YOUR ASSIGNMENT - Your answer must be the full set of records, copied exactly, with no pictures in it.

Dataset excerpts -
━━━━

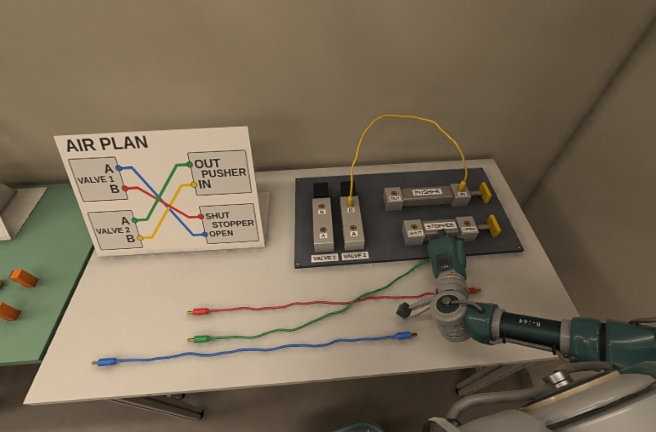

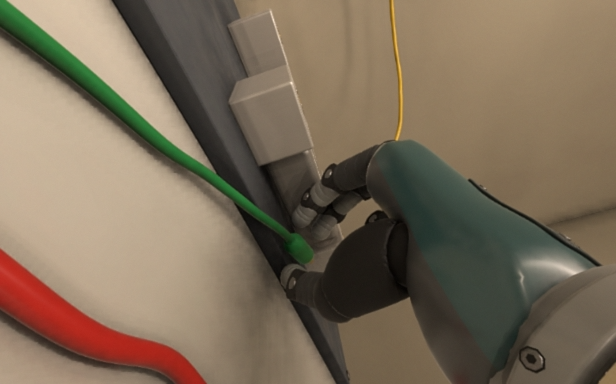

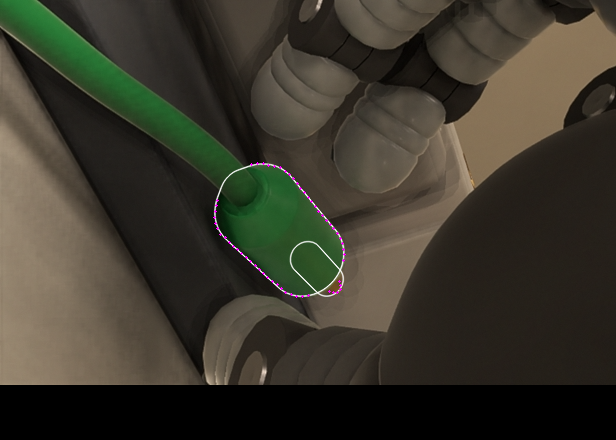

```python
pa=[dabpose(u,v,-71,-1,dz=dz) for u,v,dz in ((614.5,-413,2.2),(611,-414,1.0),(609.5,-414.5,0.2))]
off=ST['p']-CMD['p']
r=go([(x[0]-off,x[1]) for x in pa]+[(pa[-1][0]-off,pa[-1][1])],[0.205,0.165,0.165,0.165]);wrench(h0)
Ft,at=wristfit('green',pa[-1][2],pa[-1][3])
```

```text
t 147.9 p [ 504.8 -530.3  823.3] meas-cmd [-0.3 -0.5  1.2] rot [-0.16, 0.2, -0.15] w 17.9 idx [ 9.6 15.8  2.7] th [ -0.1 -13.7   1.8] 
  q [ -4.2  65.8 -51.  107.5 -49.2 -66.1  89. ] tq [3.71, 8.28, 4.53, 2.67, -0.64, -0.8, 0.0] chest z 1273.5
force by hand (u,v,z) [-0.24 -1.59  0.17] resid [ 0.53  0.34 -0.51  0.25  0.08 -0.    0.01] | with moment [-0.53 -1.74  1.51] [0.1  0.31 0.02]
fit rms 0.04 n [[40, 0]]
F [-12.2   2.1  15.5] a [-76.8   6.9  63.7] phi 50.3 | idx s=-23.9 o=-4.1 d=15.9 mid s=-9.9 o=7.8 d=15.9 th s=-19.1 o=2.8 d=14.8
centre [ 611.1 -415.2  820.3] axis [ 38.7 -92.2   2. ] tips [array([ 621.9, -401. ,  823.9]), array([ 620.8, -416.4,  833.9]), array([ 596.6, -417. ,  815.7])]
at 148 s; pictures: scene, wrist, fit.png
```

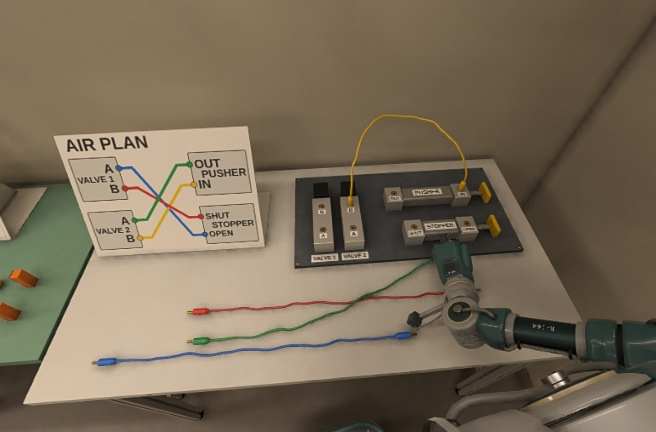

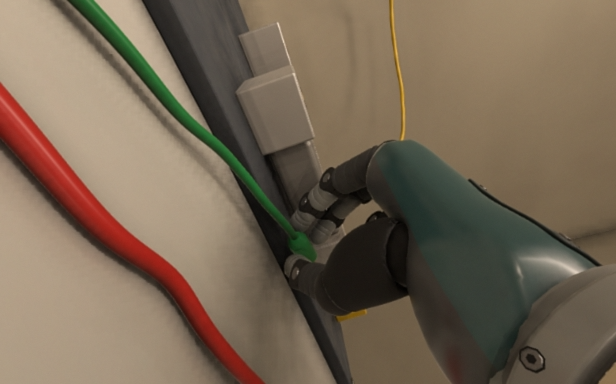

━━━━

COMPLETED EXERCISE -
```python
pa=[dabpose(u,v,-71,-1,dz=dz) for u,v,dz in ((614.5,-413,2.2),(611,-414,1.0),(609.5,-414.5,0.2))]
off=ST['p']-CMD['p']
r=go([(x[0]-off,x[1]) for x in pa]+[(pa[-1][0]-off,pa[-1][1])],[0.205,0.165,0.165,0.165]);wrench(h0)
Ft,at=wristfit('green',pa[-1][2],pa[-1][3])
```

```text
t 147.9 p [ 504.8 -530.3  823.3] meas-cmd [-0.3 -0.5  1.2] rot [-0.16, 0.2, -0.15] w 17.9 idx [ 9.6 15.8  2.7] th [ -0.1 -13.7   1.8] 
  q [ -4.2  65.8 -51.  107.5 -49.2 -66.1  89. ] tq [3.71, 8.28, 4.53, 2.67, -0.64, -0.8, 0.0] chest z 1273.5
force by hand (u,v,z) [-0.24 -1.59  0.17] resid [ 0.53  0.34 -0.51  0.25  0.08 -0.    0.01] | with moment [-0.53 -1.74  1.51] [0.1  0.31 0.02]
fit rms 0.04 n [[40, 0]]
F [-12.2   2.1  15.5] a [-76.8   6.9  63.7] phi 50.3 | idx s=-23.9 o=-4.1 d=15.9 mid s=-9.9 o=7.8 d=15.9 th s=-19.1 o=2.8 d=14.8
centre [ 611.1 -415.2  820.3] axis [ 38.7 -92.2   2. ] tips [array([ 621.9, -401. ,  823.9]), array([ 620.8, -416.4,  833.9]), array([ 596.6, -417. ,  815.7])]
at 148 s; pictures: scene, wrist, fit.png
```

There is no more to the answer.